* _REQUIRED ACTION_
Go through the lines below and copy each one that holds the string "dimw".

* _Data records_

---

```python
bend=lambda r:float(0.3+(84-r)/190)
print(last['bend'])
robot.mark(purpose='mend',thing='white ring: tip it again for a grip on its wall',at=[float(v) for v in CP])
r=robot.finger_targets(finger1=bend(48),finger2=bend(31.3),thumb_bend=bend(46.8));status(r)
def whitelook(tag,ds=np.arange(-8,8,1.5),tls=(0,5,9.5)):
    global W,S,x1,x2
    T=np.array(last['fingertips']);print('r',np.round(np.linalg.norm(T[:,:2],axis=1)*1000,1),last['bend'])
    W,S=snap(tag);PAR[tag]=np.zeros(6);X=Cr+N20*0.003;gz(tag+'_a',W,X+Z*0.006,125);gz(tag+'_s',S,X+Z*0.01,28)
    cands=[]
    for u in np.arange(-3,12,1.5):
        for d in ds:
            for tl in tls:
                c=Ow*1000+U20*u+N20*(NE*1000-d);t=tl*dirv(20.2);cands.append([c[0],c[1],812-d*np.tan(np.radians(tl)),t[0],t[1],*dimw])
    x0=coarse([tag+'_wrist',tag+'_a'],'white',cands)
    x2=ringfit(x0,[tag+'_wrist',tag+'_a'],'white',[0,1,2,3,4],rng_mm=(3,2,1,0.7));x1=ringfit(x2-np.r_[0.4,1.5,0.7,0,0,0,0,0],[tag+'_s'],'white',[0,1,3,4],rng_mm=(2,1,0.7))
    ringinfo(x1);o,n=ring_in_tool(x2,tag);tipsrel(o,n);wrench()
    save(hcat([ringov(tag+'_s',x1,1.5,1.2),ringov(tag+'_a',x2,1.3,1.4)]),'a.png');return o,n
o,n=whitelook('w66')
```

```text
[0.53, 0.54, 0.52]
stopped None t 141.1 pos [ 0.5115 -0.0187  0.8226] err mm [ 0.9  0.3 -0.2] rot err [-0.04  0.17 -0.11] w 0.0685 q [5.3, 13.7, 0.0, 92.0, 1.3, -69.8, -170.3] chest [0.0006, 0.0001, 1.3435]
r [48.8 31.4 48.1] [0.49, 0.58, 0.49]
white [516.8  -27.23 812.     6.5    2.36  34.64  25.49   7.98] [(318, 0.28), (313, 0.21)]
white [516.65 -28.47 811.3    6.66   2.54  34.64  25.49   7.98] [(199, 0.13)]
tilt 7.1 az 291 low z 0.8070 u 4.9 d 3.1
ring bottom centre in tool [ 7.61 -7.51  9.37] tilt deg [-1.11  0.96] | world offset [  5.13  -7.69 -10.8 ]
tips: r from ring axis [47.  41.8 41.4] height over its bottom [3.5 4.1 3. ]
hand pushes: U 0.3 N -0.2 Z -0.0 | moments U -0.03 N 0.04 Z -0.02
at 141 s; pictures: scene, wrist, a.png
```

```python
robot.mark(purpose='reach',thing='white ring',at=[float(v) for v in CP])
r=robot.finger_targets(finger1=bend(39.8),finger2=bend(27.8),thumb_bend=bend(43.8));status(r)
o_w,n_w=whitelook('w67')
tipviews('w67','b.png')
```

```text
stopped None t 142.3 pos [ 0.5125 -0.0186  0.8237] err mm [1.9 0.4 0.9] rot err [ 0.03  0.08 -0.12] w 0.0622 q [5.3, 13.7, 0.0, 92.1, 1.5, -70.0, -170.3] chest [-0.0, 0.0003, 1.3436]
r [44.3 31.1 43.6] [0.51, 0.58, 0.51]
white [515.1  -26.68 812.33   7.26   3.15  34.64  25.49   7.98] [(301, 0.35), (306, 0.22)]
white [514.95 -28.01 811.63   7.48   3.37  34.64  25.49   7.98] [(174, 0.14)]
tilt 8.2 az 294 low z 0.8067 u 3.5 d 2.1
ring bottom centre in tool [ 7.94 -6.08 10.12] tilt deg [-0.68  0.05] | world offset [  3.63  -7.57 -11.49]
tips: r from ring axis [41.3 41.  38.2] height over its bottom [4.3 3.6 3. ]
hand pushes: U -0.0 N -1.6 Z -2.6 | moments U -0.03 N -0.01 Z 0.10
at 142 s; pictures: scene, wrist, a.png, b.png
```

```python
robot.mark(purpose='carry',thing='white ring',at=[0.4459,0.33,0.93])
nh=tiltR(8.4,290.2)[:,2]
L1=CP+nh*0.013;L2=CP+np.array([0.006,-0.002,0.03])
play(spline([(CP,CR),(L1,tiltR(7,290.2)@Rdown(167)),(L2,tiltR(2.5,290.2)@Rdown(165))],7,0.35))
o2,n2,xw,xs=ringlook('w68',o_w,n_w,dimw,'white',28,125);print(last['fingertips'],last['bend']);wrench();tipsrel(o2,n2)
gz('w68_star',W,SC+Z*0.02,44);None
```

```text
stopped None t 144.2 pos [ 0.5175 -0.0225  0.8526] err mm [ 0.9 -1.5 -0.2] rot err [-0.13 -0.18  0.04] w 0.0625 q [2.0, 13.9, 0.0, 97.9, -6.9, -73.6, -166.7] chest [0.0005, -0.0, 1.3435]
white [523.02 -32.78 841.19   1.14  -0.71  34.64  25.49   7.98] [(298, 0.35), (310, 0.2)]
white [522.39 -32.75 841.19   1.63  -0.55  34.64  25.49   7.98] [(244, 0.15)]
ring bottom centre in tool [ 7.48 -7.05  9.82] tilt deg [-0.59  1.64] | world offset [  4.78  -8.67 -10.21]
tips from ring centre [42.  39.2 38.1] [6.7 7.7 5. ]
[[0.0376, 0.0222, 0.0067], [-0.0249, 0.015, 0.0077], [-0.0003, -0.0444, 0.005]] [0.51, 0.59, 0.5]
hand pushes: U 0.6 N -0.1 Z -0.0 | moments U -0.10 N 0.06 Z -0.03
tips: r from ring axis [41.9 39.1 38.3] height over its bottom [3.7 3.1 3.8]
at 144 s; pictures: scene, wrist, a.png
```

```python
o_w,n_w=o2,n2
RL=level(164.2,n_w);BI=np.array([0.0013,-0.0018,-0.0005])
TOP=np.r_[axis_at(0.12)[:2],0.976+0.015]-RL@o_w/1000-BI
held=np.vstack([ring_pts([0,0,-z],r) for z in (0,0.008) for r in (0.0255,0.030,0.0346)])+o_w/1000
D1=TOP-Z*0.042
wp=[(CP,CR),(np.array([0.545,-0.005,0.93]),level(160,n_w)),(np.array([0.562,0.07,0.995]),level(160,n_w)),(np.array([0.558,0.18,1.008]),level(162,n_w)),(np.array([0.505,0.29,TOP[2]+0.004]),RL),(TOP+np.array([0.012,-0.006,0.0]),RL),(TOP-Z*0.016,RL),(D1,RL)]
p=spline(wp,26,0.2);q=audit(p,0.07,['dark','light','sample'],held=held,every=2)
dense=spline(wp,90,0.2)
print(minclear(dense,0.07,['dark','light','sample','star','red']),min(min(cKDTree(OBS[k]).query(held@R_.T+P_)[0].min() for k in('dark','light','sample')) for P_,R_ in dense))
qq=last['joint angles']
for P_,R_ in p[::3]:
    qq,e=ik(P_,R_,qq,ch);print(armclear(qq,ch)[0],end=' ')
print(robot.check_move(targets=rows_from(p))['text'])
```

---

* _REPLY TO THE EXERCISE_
                c=Ow*1000+U20*u+N20*(NE*1000-d);t=tl*dirv(20.2);cands.append([c[0],c[1],812-d*np.tan(np.radians(tl)),t[0],t[1],*dimw])
o2,n2,xw,xs=ringlook('w68',o_w,n_w,dimw,'white',28,125);print(last['fingertips'],last['bend']);wrench();tipsrel(o2,n2)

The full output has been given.